Cerebrovascular Complications of the Use of the Crack Form of Alkaloidal Cocaine

Steven R. Levine, M.D., John C.M. Brust, M.D., Nancy Futrell, M.D., K.-L. Ho, M.D., David Blake, M.D., Clark H. Millikan, M.D., Lawrence M. Brass, M.D., Pierre Fayad, M.D., Lonni R. Schultz, M.S., James F. Selwa, M.D., and K.M.A. Welch, M.D.

N Engl J Med 1990; 323:699-704September 13, 1990

Abstract
Abstract

Background and Methods.

The use of cocaine, especially one of its alkaloidal forms ("crack"), has been increasingly associated with cerebrovascular disease.

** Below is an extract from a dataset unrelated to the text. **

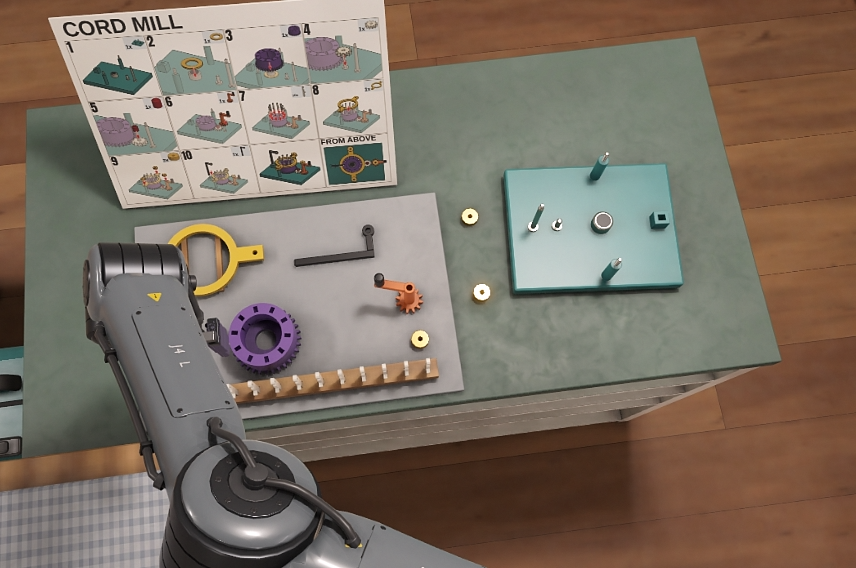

To clarify the clinical, radiologic, and pathological features of the events associated with cocaine use, we identified 28 patients at four medical centers who had stroke temporally related to the use of alkaloidal cocaine (during or within 72 hours of use).

Results.

The 28 patients had the following types of cerebrovascular event: cerebral infarction (n = 18[2hemorrhagic; 1 fatal]) in the areas supplied by the middle cerebral artery (n = 10), anterior cerebral artery (n = 3), posterior cerebral artery (n = 1 ), and vertebrobasilar arteries (n = 4); subarachnoid hemorrhage (n = 5); intraparenchymal hemorrhage (n = 4); and primary intraventricular hemorrhage (n = 1). Eighteen patients (64 percent) had acute neurologic symptoms immediately or within one hour of using cocaine. Fifteen patients (45 percent) with either occlusive or hemorrhagic strokes had severe headache as an early symptom. Vasculitis was not suggested by radiography in any patient, nor was it identified on pathological examination in one patient who died. All the patients were young (mean age, 34 years; range, 23 to 49) and had no other apparent, direct cause of stroke. Other risk factors for stroke among the patients included mild mitral-valve prolapse (n = 4), hypertension (n = 4), cigarette smoking (n = 8), and regular alcohol use (n = 6).

Conclusions.

There is a strong temporal association of the use of alkaloidal cocaine with both ischemic and hemorrhagic cerebrovascular events. Cocaine-related stroke probably has many causes. A thorough history focusing on the use of cocaine and toxicologic screening of urine and serum should be part of the evaluation of any young patient with a stroke. (N Engl J Med 1990; 323:699–704.)

Media in This Article

Table 1Cerebrovascular Complications of the Use of Alkaloidal Cocaine (Crack).*
Table 2Types of Cerebrovascular Events in 28 Patients.
Article

NUMEROUS studies have demonstrated an association between cerebrovascular disease and the use of cocaine.1 2 3 4 5 6 7 8 9 10 11 12 13 14 15 16 17 18 19 20 21 22 23 24 25 26 27 28 29 30 31 32 33 34 The appearance in 1983 of commercially prepared alkaloidal cocaine ("crack") escalated an already existing cocaine epidemic.1 , 10 , 35 36 37 Reports of medical complications of cocaine use, including stroke, have increased as well, although it is unclear whether recent reports of stroke among crack users reflect the spreading epidemic, greater cerebrovascular specificity, higher potency, or a combination of these factors. "Freebasing" (preparing the extract of the almost pure alkaloidal, or freebase, form of the drug) removes cocaine adulterants.38 By contrast, crack is made simply by heating an aqueous solution of cocaine hydrochloride with sodium bicarbonate or ammonia; the resulting precipitate, unlike freebase cocaine, contains adulterants but is also smokable.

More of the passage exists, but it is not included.